Last Frontier Charm

McCarthy Alaska
Denali over water Photo by: Carol Gering

The Alaskan North can be full of harsh weather and serene beauty. In McCarthy, Alaska: Last Frontier Charm Pology Travel and World Culture writer Laura Stearns, shares her experiences as she hikes through this wild terrain and is captivated by its tranquil landscapes and small town culture

The antlers that decorate the exteriors of the houses in McCarthy, Alaska, are the color of old snow. They seem befitting in this town of whimsy and mining lore. Although it is mid-August, there is already a hint of perpetual winter, stacks of firewood and tarp-covered snowmobiles—a pervading sense that survival in these parts distills down to two character types: those who can cope with the brutal subzero temperatures and those who cannot.
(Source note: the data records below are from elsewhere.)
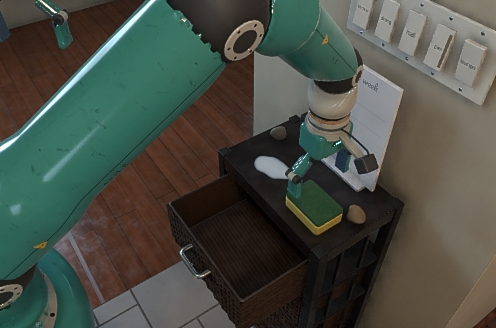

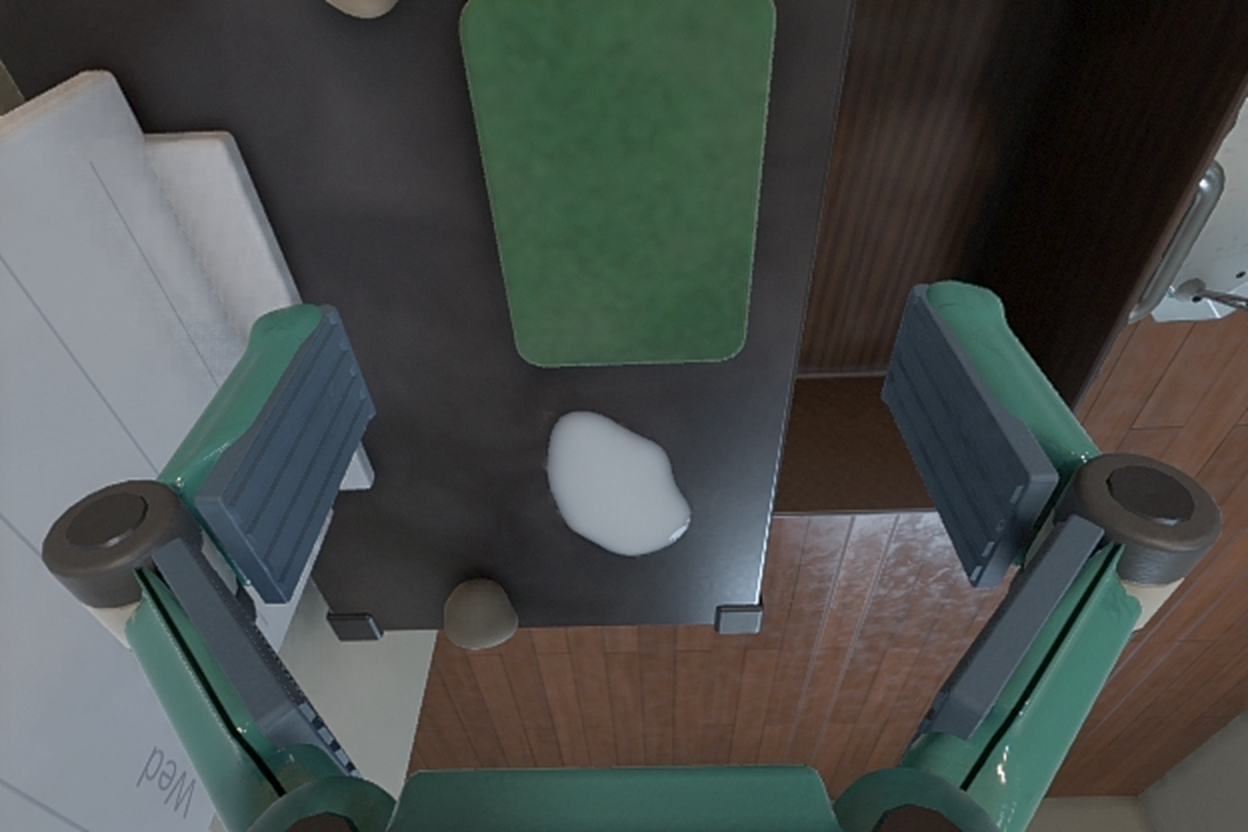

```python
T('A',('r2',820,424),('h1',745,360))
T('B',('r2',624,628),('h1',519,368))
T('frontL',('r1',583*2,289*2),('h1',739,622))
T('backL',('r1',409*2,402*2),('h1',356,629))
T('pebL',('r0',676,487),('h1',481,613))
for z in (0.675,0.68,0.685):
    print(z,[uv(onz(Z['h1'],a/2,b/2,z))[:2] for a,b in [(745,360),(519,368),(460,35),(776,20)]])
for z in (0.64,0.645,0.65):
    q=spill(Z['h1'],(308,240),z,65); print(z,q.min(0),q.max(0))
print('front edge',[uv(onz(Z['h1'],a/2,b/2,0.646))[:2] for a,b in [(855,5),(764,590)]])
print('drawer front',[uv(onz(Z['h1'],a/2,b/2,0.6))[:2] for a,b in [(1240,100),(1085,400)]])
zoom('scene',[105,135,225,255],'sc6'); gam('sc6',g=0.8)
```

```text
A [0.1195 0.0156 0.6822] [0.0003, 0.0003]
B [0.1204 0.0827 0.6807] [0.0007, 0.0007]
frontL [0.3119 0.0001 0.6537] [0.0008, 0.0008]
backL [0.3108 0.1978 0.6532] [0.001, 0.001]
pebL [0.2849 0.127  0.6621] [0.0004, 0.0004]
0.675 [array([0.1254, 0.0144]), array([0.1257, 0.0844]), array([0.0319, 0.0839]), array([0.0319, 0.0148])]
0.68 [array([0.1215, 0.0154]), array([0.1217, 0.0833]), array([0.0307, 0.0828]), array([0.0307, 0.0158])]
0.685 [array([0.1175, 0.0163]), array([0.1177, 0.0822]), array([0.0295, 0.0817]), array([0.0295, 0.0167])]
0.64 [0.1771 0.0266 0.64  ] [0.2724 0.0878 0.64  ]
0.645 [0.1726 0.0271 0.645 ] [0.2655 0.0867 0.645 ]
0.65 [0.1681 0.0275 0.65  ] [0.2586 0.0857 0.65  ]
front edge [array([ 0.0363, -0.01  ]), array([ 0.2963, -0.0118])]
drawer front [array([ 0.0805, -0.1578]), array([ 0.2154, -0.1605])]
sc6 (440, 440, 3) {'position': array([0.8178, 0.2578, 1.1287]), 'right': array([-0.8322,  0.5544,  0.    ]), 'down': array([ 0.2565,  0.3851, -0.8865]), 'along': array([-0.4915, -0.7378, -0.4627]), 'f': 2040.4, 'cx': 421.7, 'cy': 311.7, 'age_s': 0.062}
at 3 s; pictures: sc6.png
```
Having endured the Hellgate Canyon winds in Missoula, Montana, for three years, but now the consummate Bay Area resident, I am unsure of which category I fall into when it comes to the measure of stamina. I want to believe that I would be unaffected by the tree-cracking cold and days of darkness, but I am not entirely sure.
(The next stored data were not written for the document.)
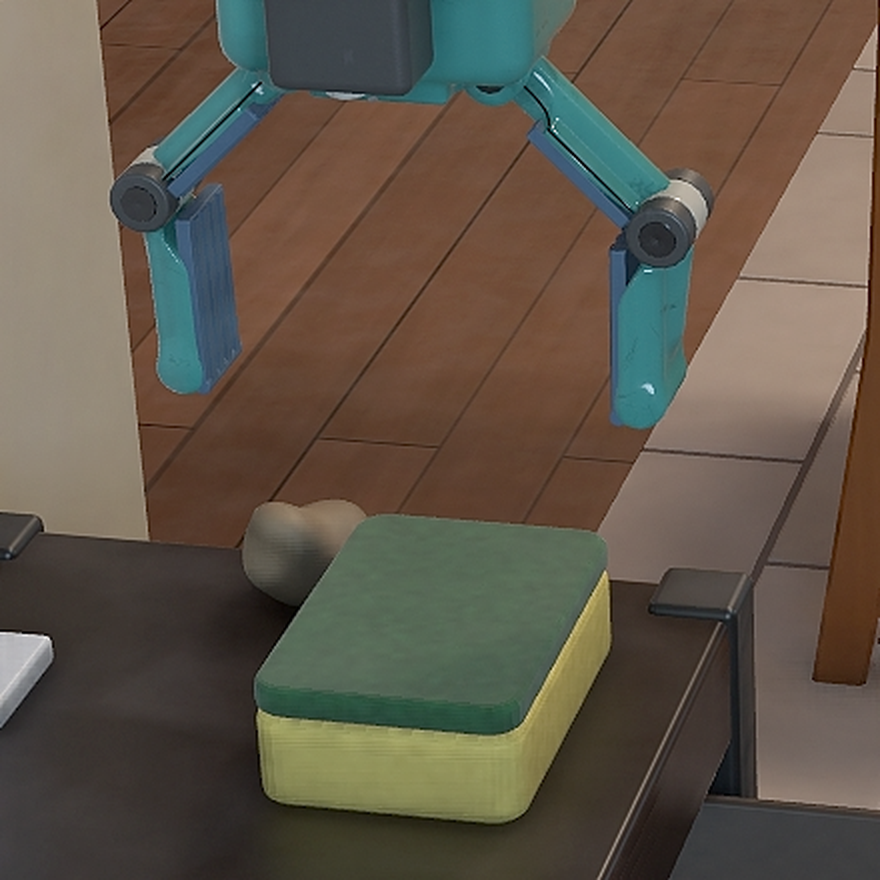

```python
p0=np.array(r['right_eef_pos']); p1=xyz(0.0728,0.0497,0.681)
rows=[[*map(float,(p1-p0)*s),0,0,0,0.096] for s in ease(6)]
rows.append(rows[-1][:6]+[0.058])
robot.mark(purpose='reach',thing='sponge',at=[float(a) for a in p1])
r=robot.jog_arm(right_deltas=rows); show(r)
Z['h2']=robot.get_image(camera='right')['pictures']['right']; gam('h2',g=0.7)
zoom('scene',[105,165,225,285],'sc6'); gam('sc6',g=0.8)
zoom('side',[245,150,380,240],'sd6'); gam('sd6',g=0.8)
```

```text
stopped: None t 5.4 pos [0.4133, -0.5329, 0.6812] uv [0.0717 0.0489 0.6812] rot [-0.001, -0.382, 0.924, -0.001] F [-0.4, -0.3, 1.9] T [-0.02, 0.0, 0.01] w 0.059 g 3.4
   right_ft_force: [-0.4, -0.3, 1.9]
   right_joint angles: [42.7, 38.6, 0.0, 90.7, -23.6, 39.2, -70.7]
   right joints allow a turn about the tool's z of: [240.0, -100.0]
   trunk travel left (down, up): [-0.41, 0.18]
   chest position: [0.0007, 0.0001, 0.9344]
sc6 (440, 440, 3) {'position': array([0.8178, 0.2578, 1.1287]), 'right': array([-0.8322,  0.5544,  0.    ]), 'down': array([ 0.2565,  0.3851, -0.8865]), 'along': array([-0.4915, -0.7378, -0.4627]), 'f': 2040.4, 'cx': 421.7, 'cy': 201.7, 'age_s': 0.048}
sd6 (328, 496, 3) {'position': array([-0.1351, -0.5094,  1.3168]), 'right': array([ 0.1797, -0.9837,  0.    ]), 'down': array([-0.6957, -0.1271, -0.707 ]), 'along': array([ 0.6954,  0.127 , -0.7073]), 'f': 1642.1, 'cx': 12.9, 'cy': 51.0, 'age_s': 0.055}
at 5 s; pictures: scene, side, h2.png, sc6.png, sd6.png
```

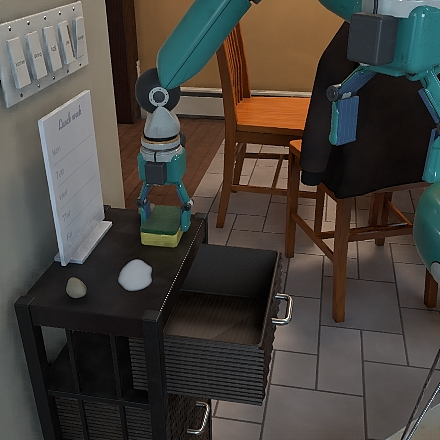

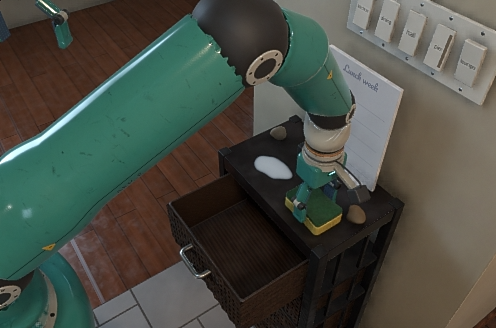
There is nothing like the big city for art galleries and opera. Then too, I often crave the solitude and simplicity of small-town America, especially the kind that is available up here in the quintessential land of frontier freedom. For the moment, McCarthy’s ever-present Wrangell Mountains with their periglacial morains and streambeds, luminous in the distance, seem to be winning.

I am visiting Alaska on an eleven-day hiking odyssey in three of the state’s parks: Denali, the Kenai Peninsula, and Wrangell-St.Elias. We—our tour group of twelve plus one dangerously cute, mountain-man-next-door tour guide—have left our campground in the Tangle Lakes region to drive 210 miles southeast to the heart of Wrangell-St. Elias for our midtrip award: a two-night stay in McCarthy’s rustic, Ma Johnson’s hotel.

I have been anticipating this stopover ever since I took my first two-minute paid shower in a campground outside of Denali five days ago. The last leg of our day’s trek includes a 60-mile, kidney-bruising drive that begins on a gravel road outside the quaint town of Chitina (“Gateway to the Wrangell Mountains”) and ends at McCarthy’s pedestrian footbridge, the only access to town save a charter air taxi.

The gravel nightmare—its officially called the McCarthy Road—once served as a railroad track for the now defunct Copper River Northwestern Railway, which from 1911 to 1938, transported a staggering 220 million dollars worth of copper ore from the region. Any one who attempts to drive on McCarthy Road should expect to encounter railroad spikes, blind curves, and heavy washboarding.
Then too there are the occasional trucks hauling trailers, although there are plenty of signs prohibiting this activity. Foolhardy drivers try anyway, inevitably breaking wheel rims or reeking some other type of costly repair that leaves them stranded for hours.